Sen. Marco Rubio (R-FL) penned an op-ed focused on the election of Jair Bolsonaro as the new president of Brazil, championing the new regime as an opportunity for improved relations between the two most populous countries in the western hemisphere. CNN happily ran the piece, and now both Rubio and CNN have been exposed as the same bought politician and frazzled news network they have always been.
Rubio’s piece is nearly 900 words long, but its message is deciphered before the end of the first paragraph. Rubio indicts former Brazilian presidents as “anti-American” while pointing to the new government’s willingness to cooperate with the U.S. as more than enough cause for action.

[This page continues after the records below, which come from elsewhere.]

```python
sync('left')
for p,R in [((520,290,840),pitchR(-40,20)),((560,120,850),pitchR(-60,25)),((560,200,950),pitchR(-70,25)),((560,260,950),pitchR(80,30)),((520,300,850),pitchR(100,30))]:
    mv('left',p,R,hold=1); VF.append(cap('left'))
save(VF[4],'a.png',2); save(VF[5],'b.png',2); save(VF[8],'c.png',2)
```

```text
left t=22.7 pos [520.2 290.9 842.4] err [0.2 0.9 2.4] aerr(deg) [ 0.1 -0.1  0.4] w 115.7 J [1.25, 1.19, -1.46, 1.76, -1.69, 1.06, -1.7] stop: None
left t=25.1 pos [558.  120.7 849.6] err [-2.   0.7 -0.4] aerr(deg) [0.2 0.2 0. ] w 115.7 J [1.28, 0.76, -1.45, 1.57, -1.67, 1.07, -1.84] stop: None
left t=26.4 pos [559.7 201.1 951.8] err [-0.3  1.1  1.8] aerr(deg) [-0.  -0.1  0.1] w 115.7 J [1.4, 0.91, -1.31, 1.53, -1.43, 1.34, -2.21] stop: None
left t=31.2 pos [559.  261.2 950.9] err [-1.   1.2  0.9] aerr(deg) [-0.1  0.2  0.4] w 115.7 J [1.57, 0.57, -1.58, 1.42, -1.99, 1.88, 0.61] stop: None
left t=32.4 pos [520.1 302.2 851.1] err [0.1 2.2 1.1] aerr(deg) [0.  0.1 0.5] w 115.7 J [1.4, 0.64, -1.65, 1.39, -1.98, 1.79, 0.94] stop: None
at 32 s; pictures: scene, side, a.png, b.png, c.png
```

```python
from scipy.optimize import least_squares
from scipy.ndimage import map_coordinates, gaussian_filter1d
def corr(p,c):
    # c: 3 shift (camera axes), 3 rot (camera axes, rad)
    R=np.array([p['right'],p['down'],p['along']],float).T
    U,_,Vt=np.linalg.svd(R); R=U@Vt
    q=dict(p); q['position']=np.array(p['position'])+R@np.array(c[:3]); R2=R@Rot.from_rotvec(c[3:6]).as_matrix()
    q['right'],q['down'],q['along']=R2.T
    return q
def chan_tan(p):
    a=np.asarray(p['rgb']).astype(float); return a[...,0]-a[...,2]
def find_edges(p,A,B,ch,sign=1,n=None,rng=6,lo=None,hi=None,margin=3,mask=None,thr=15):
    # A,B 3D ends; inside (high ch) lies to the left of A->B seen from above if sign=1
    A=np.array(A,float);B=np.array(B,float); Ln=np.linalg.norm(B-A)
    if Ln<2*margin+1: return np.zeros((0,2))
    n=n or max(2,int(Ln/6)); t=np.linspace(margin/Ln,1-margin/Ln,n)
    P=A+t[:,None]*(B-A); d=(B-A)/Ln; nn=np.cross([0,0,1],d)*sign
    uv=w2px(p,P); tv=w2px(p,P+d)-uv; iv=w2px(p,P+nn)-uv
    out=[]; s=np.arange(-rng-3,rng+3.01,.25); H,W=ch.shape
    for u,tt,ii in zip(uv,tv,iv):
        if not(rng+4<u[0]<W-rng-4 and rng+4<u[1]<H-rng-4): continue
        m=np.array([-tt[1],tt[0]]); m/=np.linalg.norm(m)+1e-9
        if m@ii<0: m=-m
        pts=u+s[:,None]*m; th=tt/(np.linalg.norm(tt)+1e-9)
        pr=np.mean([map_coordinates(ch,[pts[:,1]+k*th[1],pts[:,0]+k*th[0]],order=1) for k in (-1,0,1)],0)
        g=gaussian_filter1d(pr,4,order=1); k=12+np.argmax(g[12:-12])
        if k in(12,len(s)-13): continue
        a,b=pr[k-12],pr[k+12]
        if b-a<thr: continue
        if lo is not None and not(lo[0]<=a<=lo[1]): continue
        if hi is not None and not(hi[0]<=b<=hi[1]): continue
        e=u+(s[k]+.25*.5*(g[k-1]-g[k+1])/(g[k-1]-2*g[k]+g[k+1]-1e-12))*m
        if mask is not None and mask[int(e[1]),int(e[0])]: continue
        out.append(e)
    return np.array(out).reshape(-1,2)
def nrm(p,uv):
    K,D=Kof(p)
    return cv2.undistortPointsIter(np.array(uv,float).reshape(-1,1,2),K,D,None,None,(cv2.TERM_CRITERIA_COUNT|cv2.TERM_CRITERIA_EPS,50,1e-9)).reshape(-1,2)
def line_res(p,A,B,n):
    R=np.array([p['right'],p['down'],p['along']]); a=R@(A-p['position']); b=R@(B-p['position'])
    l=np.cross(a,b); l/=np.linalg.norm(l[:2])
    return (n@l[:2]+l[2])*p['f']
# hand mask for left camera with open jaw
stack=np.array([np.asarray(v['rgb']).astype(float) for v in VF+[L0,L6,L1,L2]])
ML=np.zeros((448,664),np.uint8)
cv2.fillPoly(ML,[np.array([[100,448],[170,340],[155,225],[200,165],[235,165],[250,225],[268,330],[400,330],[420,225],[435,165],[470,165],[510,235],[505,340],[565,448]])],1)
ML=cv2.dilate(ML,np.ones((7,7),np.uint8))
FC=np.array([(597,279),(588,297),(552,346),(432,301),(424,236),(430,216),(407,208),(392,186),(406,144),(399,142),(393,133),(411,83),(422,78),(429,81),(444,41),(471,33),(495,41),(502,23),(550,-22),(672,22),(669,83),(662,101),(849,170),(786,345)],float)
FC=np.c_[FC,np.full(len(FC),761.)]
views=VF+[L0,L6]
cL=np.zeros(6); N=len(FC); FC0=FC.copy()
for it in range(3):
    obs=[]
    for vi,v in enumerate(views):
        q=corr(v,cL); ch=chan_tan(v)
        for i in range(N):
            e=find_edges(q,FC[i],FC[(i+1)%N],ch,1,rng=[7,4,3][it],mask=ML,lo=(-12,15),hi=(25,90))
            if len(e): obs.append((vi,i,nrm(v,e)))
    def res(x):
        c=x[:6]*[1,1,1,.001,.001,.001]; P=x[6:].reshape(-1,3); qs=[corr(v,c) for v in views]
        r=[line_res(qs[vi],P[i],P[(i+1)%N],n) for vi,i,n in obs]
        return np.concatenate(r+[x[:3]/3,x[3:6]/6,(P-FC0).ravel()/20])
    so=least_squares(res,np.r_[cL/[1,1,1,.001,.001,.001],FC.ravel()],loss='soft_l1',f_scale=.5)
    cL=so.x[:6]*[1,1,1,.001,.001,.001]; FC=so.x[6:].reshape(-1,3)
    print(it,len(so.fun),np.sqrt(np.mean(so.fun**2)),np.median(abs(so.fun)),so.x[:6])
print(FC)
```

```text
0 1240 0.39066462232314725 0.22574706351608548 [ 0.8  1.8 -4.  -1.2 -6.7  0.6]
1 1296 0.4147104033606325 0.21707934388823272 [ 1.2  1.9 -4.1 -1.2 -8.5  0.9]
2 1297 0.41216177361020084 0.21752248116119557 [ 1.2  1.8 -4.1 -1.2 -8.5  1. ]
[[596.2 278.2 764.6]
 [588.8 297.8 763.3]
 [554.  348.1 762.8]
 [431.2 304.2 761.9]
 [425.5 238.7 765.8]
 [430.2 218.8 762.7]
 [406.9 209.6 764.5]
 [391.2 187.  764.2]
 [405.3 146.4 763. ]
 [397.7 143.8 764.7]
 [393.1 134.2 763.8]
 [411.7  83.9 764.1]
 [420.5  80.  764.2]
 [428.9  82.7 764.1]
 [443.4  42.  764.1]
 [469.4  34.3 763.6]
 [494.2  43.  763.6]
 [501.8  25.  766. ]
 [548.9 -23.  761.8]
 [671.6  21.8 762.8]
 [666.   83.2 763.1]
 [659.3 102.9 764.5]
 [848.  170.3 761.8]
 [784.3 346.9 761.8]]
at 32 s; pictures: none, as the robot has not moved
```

Anyone as involved in politics as Rubio (or even just those with a basic internet connection) should be well aware of just how disquieting Bolsonaro’s rise to power has been. A former military captain, Bolsonaro was never a power player in Brazil’s political scene until 2014, when he became a member of the chorus responding to the country’s economic downturn.
Since then, he’s been painted as a wannabe dictator in far-right clothing, a loose cannon and a leader whose policies seem to be too much pledge without enough possibility. Oh yeah, and one of his most famous campaign planks was to militarize policing throughout the country and he has a track record of misogyny, racism and general callousness that almost make him fit for American office. Bolsonaro willingly embraced the “Trump of the Tropics” moniker bestowed upon him.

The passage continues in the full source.